Dallo Statuto del Comune di Arezzo del 1327 tradotto da Attilio Droandi e pubblicato da Alberti editore
Se una donna terrà presso di sé l’uomo di un’altra o commetterà adulterio con qualcuno, dovrà essere condannata cinquanta lire.
E se qualcuno rapirà la moglie ad un altro, dovrà essere condannato a duecento lire; se qualcuno commetterà adulterio con la moglie di un altro senza che ne avvenga il ratto, dovrà essere condannato a cinquanta lire; e la donna dovrà perdere la sua dote, dovunque, di sua volontà, commetterà adulterio.

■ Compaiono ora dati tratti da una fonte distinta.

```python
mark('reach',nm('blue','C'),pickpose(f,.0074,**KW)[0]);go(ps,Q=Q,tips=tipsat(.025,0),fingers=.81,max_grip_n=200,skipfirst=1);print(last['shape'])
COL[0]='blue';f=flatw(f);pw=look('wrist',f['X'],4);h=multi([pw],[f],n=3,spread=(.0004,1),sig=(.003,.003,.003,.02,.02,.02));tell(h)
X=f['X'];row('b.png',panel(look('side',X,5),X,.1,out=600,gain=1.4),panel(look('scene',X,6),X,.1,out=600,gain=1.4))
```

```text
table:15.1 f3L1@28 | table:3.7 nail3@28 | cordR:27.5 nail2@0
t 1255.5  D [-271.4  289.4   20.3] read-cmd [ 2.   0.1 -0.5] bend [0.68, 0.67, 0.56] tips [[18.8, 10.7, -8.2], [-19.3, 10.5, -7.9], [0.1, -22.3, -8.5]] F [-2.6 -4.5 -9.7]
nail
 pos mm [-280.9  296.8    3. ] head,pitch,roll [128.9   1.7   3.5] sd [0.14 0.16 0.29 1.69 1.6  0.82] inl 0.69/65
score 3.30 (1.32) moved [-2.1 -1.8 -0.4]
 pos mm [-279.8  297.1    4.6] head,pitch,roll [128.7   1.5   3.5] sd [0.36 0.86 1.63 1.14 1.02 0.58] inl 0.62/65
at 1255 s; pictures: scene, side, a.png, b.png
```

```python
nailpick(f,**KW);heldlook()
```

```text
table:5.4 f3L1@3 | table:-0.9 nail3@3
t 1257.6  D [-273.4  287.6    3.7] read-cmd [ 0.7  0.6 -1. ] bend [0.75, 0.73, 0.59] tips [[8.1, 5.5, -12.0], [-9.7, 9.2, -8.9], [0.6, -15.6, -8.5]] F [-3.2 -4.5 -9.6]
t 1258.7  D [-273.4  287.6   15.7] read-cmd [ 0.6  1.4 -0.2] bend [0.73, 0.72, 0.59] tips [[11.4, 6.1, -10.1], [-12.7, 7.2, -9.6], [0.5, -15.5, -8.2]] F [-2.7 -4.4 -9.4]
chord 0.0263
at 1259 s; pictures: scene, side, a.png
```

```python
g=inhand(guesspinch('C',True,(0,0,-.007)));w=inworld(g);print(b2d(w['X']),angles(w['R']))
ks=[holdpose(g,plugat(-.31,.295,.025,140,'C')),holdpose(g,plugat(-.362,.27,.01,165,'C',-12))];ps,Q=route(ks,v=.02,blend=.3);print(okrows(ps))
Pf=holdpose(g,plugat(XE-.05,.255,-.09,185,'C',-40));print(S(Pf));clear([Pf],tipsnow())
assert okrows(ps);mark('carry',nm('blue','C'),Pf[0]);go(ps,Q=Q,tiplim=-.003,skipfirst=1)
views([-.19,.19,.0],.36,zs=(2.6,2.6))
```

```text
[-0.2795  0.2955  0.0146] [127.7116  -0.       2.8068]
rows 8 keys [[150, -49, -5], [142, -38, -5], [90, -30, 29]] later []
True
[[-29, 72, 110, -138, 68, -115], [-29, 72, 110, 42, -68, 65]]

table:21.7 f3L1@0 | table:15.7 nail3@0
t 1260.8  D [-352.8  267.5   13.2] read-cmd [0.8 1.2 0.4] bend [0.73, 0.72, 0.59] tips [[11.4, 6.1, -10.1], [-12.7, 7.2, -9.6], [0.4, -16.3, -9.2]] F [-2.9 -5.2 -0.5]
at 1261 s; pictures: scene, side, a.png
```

Ma se il marito tratterrà presso di sé quella sua moglie che commette adulterio dopo che quello è stato commesso, la dote in tal caso non si potrà affatto considerare perduta, anche se per quel fatto fosse avvenuta una condanna.

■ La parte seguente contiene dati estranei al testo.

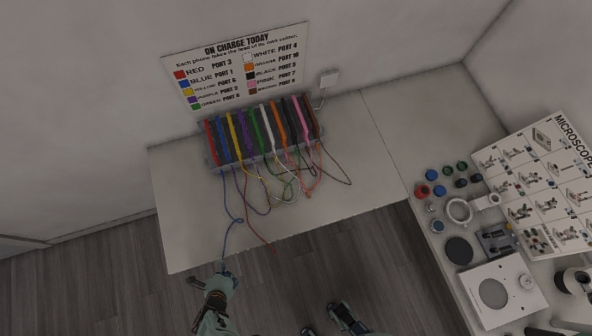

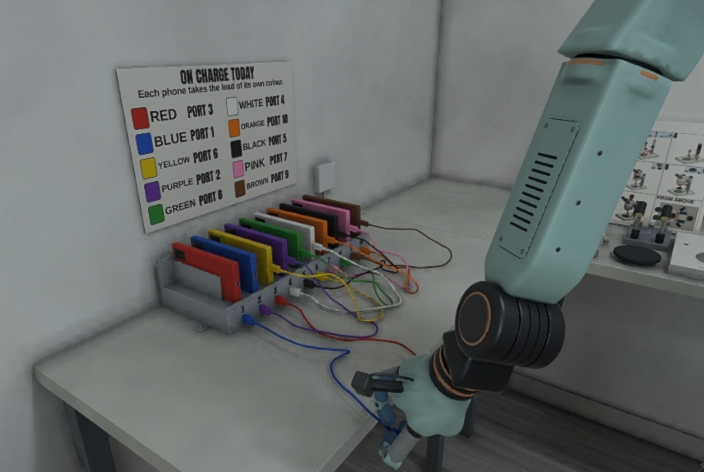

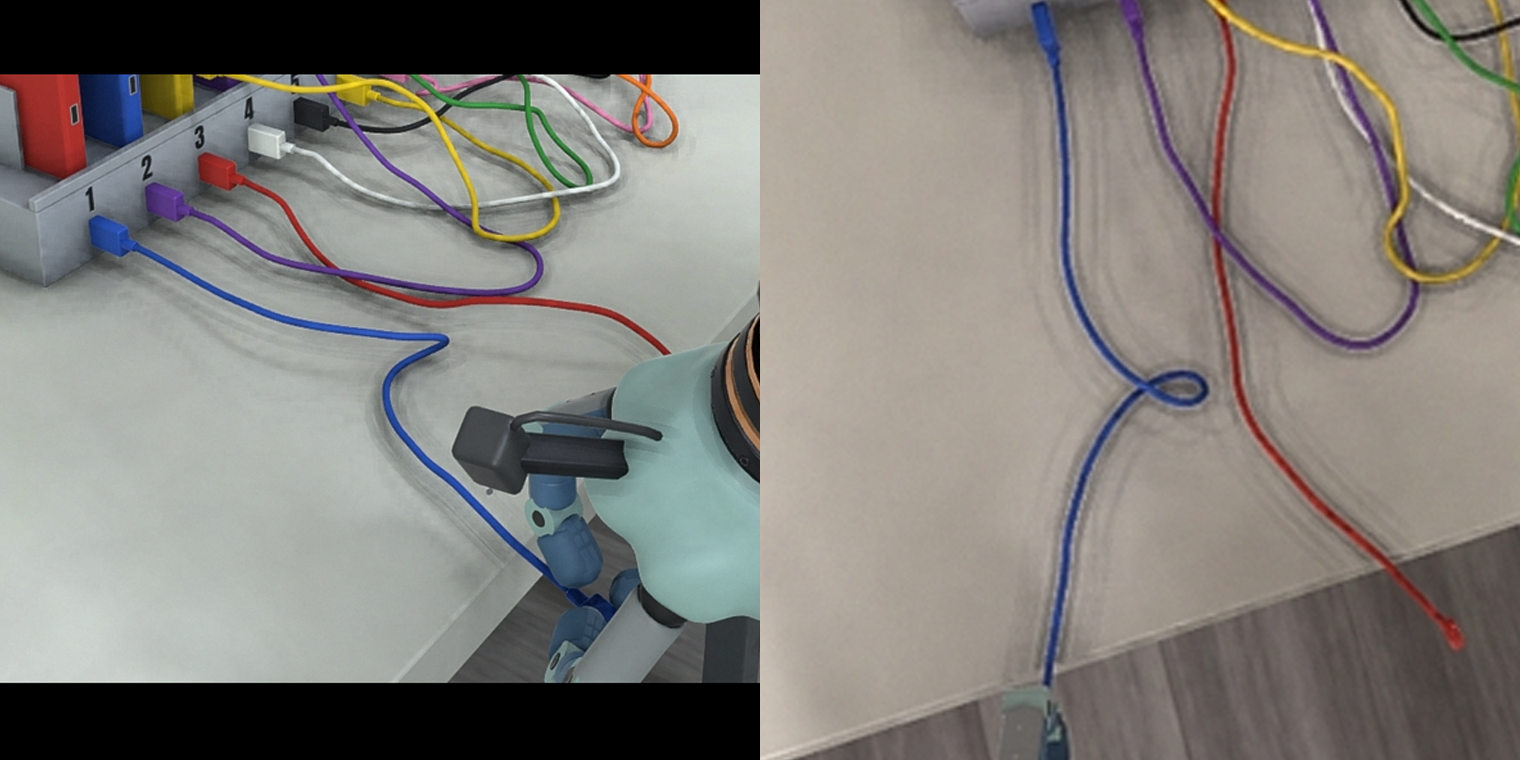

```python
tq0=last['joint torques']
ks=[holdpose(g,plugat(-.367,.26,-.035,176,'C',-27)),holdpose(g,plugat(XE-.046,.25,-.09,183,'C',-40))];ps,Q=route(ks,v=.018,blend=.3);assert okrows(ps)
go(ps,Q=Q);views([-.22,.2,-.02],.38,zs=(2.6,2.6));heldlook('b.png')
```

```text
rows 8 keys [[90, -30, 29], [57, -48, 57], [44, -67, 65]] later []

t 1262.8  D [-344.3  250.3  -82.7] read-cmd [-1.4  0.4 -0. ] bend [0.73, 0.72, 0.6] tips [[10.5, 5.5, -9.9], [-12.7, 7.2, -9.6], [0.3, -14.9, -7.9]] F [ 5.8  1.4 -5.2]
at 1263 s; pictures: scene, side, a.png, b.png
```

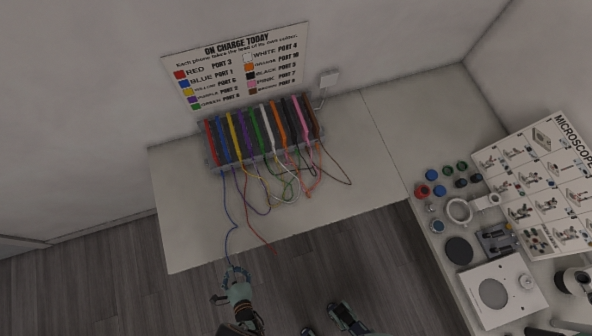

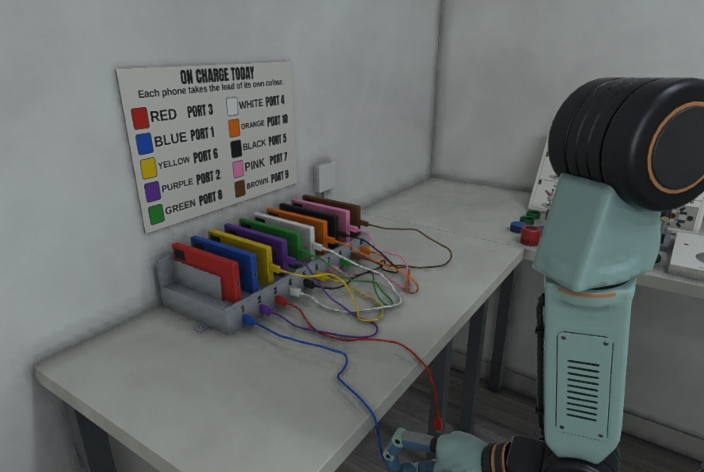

Se qualcuno, con la forza, vorrà possedere, o avrà posseduto una donna non sposata, dovrà essere condannato a cinquanta lire, e se essa era maritata a cento lire, se essa era di vita onesta e di buona reputazione.
Se poi qualcuno, pur avendo una moglie, contrarrà matrimonio con un’altra donna, dovrà essere condannato a cinquanta lire.

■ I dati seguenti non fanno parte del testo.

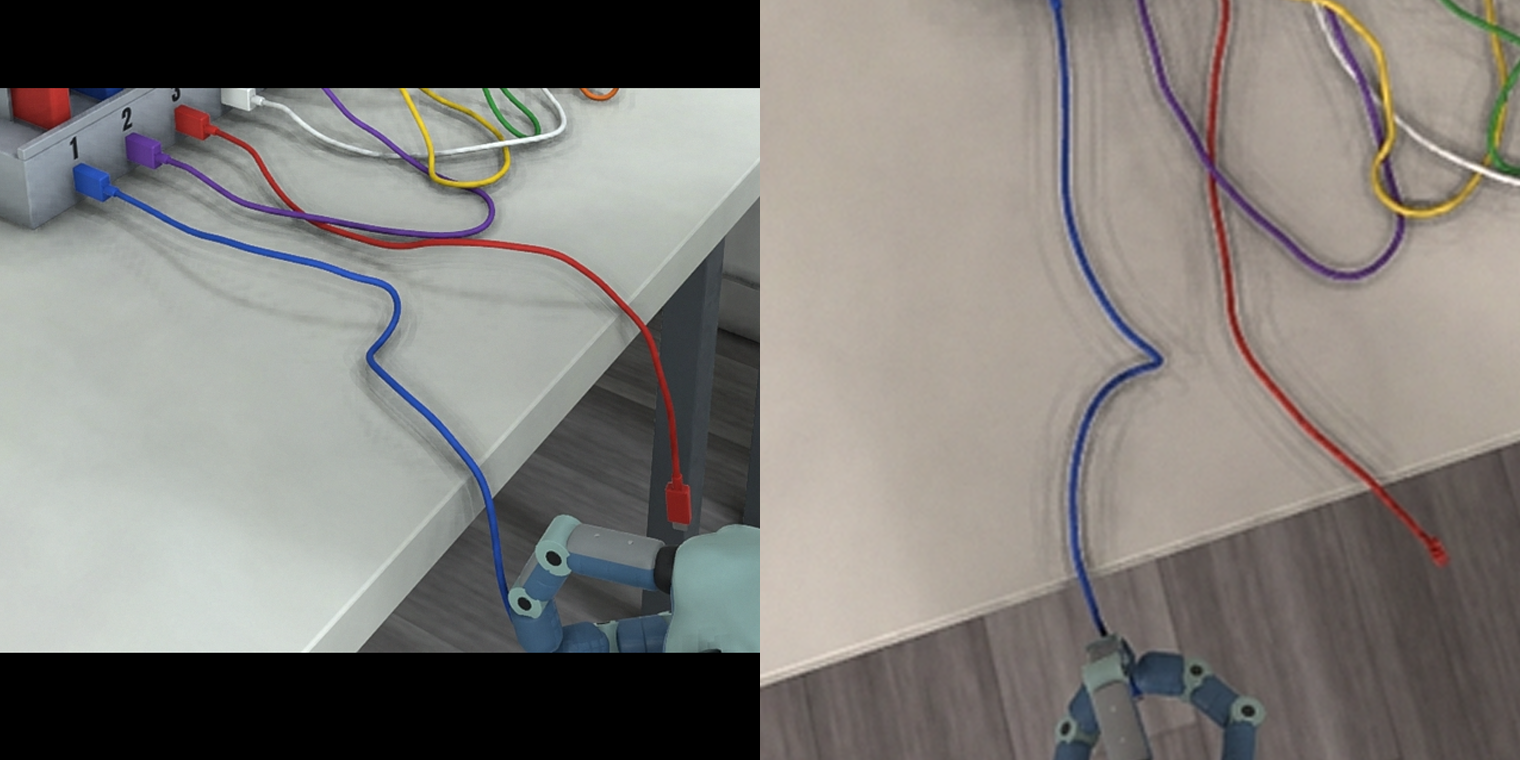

E se qualcuno, in qualche questione, farà opposizione contro sua moglie dicendo di averne un’altra, e non ne darà la prova entro un mese, dovrà essere condannato a venticinque lire per il comune di Arezzo e altre venticinque per sua moglie, e lo stesso si deve osservare per la moglie se farà opposizione contro suo marito.
E su nessun adulterio, stupro o incesto si potrà inquisire o altrimenti procedere, se non sarà avanzata un’accusa da parte del padre o della stessa donna, del marito, del fratello o del figlio della medesima.